Um homem de método

O Nogueira é um homem de método. Ele é assim. Se as coisas funcionam de um jeito, assim devem ser feitas as coisas. É método para fazer compras. Método para vender carro, método para escolher prato em restaurante. E assim vai. Para ele, a vida assim fica mais fácil. Há muitos anos, ele descobriu um método sueco para lidar com mulher. No princípio, desconfiou daquilo. Mas, do jeito que é, resolveu mandar bala. E mandou.

Ele inicia com uma fase de exploração que, segundo diz, leva à descoberta, que chama de platô inicial. Da descoberta, ele naturalmente vai percorrer os meandros do prazer, levado pelas circunstâncias do acaso. Nesse ponto, o Nogueira modificou um pouco o método. Interfere com as circunstâncias do acaso. Usa uns incensos. Velas. Flores.

Desse mundo dos prazeres resulta, inevitavelmente, a repetição que, segundo o método, não deve ser vista como algo negativo. Pelo contrário. É na repetição que se encontra o aperfeiçoamento e daí a maestria. Que é muito positiva. E mais. Dessa maestria resulta a possibilidade de descobrir novas habilidades. Um mundo totalmente novo.

Do desfrute das novas possibilidades, assegura o Nogueira, resulta a confiança. Tônico inigualável para o espírito. E dessa confiança emerge naturalmente o reforço da autoestima que, diz o Nogueira, é essencial. Sobretudo nas questões de mulher. É essa autoestima robusta que leva então ao cume, ao ápice, ao sentimento de segurança. Essencial à condição humana.

É com essa segurança que o Nogueira vai às novas explorações, então, com outras mulheres. Também aí, uma adaptação do Nogueira que deu muito certo. Foi assim que meu amigo pulou de galho em galho por bem uns 15 anos.

Em 2007, ele conheceu uma morena beirando os 40. Bonita e simpática. Inteligente. No princípio, o Nogueira até assustou. Pensou: Aí tem coisa! Mas, distraído, deixou-se levar.
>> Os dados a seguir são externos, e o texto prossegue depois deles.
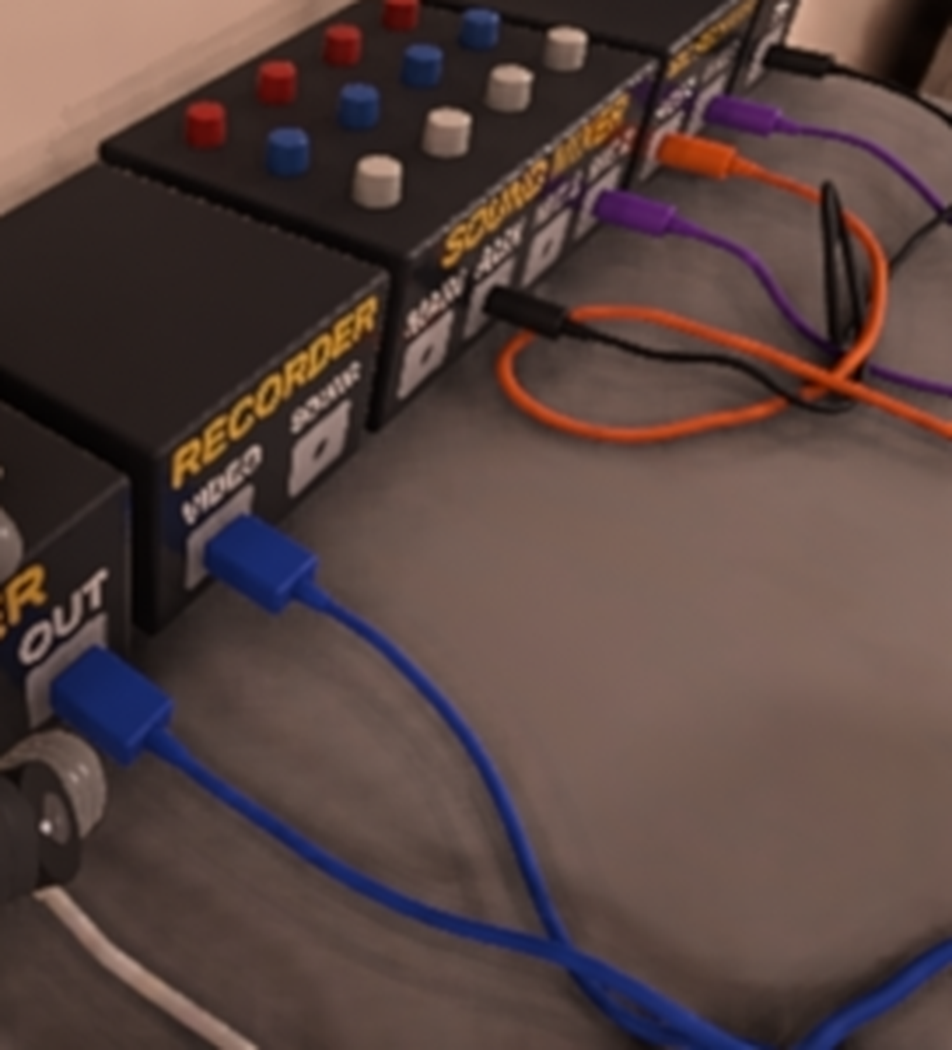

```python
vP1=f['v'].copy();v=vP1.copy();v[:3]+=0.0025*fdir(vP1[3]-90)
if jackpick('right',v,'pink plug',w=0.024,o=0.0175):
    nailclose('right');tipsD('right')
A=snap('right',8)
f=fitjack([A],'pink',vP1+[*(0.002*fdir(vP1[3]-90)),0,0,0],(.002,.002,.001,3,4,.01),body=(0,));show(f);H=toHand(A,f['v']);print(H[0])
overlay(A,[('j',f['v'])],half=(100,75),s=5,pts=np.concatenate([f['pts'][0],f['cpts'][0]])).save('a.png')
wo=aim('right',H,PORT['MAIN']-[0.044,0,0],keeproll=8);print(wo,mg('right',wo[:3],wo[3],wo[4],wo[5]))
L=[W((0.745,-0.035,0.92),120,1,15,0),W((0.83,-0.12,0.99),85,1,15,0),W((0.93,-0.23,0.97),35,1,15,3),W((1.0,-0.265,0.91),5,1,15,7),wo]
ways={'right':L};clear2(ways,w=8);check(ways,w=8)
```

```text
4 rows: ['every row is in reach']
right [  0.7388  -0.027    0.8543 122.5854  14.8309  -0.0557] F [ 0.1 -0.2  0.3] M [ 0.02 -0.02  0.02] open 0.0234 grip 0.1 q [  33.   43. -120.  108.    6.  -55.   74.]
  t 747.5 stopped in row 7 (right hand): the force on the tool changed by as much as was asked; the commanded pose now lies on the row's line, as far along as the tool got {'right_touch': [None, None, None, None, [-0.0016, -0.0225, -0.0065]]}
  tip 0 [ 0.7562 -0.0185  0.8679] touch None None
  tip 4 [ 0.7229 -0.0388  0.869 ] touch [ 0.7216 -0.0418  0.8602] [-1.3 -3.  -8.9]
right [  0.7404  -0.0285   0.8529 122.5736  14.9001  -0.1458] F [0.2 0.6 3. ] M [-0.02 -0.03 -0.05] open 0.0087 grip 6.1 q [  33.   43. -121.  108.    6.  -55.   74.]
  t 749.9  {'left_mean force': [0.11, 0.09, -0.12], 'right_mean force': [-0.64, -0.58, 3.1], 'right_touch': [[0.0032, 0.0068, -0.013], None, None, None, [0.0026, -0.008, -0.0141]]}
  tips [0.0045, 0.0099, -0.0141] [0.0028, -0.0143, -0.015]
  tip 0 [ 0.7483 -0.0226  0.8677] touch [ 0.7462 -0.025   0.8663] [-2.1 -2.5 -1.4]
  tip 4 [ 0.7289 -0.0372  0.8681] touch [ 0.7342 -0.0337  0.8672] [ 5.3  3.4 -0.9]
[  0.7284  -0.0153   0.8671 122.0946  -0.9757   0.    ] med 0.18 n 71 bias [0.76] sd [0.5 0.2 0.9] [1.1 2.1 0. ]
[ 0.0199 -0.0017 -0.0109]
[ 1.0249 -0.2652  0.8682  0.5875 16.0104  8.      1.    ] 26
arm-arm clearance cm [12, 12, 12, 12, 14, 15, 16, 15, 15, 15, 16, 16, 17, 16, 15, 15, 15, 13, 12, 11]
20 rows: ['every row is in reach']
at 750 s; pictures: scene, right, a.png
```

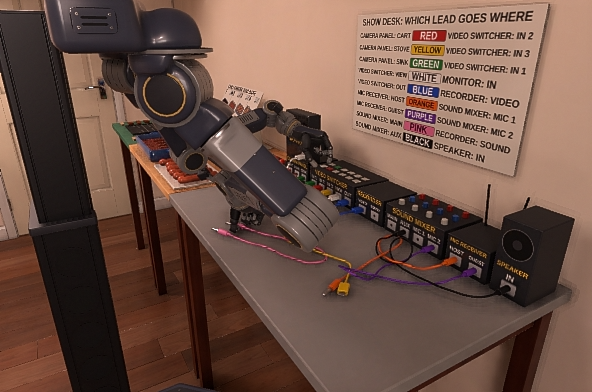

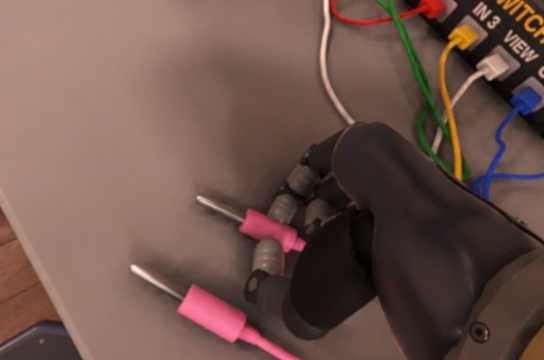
Foi muito bem na exploração. Sem pressa chegou à descoberta e, com grande serenidade, chegou aos meandros do prazer. As coisas, como previsto, começaram a se repetir, mas ele, aderente ao método, se dedicou à maestria. Daí, como esperado, surgiu a necessidade de novas habilidades e os decorrentes ganhos. Veio naturalmente a confiança e, portanto, o reforço da autoestima. Não surpreendentemente, adveio inigualável sensação de segurança. Sentimento maior do ser humano.

Foi aí, nesse estágio superior que, inesperadamente, ele descobriu o amor. Foi aí também – curioso mundo – que a tal morena quebrou as pernas do Nogueira. Fez dele gato e sapato. Jogou o Nogueira na sarjeta e pisoteou. Acabou com a autoestima do homem. Mandou o macanudo para o ralo. Ele ficou um trapo. E, o pior, ela não largou dele. Tripudiou. Dava dó ver as olheiras do Nogueira. Nem comer comia. O corpo, então, era um fiapo.

Por três anos, ele ficou nesse fundo do poço. Nem podia ouvir falar em método. Mulher, então, nem pensar. Assustado, buscava respostas no além. Às vezes, achava que ela havia sido enviada pelas outras, que ele deixara pelo caminho. Outras vezes, achava que ela tinha parte com o Demo propriamente dito. Um desgosto.

No dia 15 de junho de 2010 – coisa mais triste -, ele sentou-se só com o vizinho para assistir à abertura da Copa do Mundo. Na primeira imagem de abertura, ele já se emocionou com o estádio cheio, as bandeiras coloridas e a comovente alegria dos afro-destituídos. Sentiu um irrefreável impulso de congraçamento. Então – Virgem Santíssima – entra a Shakira. Esvoaçante. Cantando Waka Waka e dançando descalça. Ah, o bamboleante corpo louro-mouro-latino! Bateu uma inesperada, mas imperiosa, vontade de confraternizar também com a Shakira. Aquilo foi coisa forte que pegou o Nogueira pelos grãos mesmo. Ele sarou na hora. Instantaneamente. Um milagre.

Na mesma noite, saiu com a Dolores, uma costureira colombiana que fazia a barra de suas calças. Sarado de tudo, partiu para fase um. Exploração.

*Engenheiro civil, professor titular da Escola Politécnica da USP. Dedica-se também à literatura.